Today I was looking at some web app code that used Executors.newSingleThreadScheduledExecutor() on a per request basis to poll a REST API for a final status (think COMPLETE, FAILED, etc.). Knowing that a servlet container is already a highly concurrent environment, it worried me each request thread was creating another thread.

I have looked at creating a fixed sized thread pool but I'm not certain if it has to be managed in a servlet container specific way. I'm unsure how to decide on an optimal size. I'm also not completely confident that this is the right course of action.

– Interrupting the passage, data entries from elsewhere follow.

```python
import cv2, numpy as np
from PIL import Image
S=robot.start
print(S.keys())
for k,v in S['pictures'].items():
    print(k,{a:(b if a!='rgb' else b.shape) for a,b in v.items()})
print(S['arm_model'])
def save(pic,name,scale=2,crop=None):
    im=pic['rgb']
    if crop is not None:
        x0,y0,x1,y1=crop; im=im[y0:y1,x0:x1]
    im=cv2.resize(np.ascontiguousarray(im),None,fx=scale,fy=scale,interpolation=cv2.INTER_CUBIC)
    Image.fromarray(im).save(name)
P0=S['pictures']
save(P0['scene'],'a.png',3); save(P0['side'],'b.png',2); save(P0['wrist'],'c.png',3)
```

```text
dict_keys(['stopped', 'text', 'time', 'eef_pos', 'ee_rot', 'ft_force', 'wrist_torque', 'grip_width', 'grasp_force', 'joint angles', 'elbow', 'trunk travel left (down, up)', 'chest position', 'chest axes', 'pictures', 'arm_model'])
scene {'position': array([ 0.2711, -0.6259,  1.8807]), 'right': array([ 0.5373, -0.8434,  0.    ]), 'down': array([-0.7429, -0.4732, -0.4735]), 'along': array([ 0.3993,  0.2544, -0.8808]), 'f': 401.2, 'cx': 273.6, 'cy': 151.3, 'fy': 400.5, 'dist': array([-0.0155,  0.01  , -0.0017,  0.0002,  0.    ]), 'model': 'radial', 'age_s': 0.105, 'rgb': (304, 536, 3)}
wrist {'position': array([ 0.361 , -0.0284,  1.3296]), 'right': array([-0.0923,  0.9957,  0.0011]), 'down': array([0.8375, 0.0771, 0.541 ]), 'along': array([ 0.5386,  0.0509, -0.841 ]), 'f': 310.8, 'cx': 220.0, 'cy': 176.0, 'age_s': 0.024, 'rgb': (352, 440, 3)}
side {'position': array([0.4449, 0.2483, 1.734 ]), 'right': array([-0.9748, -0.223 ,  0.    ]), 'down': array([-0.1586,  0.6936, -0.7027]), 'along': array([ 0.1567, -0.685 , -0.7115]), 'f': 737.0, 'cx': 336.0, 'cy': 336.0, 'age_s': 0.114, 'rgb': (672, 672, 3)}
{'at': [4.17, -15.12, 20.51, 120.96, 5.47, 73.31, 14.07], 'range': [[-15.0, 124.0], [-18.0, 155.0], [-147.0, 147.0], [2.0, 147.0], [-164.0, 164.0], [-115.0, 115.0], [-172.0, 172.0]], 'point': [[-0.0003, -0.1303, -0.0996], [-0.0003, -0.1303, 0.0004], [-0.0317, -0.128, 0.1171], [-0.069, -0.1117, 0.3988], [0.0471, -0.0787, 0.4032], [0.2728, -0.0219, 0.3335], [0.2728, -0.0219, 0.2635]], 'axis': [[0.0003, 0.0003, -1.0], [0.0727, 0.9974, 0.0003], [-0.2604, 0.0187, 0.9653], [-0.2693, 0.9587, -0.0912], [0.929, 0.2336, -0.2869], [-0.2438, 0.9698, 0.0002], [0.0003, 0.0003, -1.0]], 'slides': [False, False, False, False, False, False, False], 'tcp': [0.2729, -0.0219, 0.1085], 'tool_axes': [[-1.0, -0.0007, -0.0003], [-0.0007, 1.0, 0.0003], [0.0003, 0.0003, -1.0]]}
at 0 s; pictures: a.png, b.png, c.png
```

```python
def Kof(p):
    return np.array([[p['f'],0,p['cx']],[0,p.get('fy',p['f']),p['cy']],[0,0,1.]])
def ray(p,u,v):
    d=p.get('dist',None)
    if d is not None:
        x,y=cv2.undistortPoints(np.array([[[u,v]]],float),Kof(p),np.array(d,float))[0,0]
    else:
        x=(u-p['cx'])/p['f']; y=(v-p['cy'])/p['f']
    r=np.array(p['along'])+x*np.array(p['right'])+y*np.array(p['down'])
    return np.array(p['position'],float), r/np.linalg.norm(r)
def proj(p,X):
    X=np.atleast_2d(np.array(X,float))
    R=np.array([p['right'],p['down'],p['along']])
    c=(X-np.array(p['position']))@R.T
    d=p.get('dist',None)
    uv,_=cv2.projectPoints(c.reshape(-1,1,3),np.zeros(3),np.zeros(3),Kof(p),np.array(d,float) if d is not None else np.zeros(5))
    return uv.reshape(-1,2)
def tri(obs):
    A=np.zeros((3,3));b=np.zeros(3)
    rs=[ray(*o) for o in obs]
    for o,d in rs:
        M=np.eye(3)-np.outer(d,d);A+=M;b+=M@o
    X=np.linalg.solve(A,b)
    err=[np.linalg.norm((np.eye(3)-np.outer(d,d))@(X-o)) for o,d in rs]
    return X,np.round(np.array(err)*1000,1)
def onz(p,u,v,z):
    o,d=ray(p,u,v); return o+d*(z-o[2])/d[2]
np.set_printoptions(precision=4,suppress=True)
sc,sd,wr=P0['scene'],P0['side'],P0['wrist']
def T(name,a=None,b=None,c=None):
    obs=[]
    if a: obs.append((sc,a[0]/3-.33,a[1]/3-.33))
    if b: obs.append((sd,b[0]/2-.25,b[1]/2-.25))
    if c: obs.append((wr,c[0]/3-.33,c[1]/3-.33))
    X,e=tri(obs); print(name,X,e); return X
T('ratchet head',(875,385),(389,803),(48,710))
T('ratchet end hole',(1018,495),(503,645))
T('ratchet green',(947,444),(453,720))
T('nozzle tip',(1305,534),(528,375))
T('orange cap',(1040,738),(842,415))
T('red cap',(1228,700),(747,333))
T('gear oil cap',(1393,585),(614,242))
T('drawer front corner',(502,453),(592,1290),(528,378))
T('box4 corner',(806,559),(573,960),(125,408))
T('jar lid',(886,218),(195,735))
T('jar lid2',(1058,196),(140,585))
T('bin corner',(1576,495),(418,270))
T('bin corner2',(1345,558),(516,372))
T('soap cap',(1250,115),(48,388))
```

I'd like to confirm that this indeed is dangerous with of an explanation of why and understand what a superior solution might look like.


Solution

  • The servlet AsyncContext.start(Runnable) is the preferred way if you want to interact with the Servlet API and contexts from within your Runnable (this will run within the Servlet Container's Thread Pool and allow the container to manage the various contexts around your thread, like classloaders, security, cdi, sessions, etc).

    The ONLY downside with the AsyncContext approach is that you are consuming Servlet Container threads to do your processing. If you also use Servlet Async I/O, then you've offset this negative in a grand way, and you'll actually have a noticeable improvement in your ability to scale.

    If you have no requirement to interact with the Servlet API from your Runnable, then go with simple threads executed from a Thread Pool you have obtained from the Java Executors.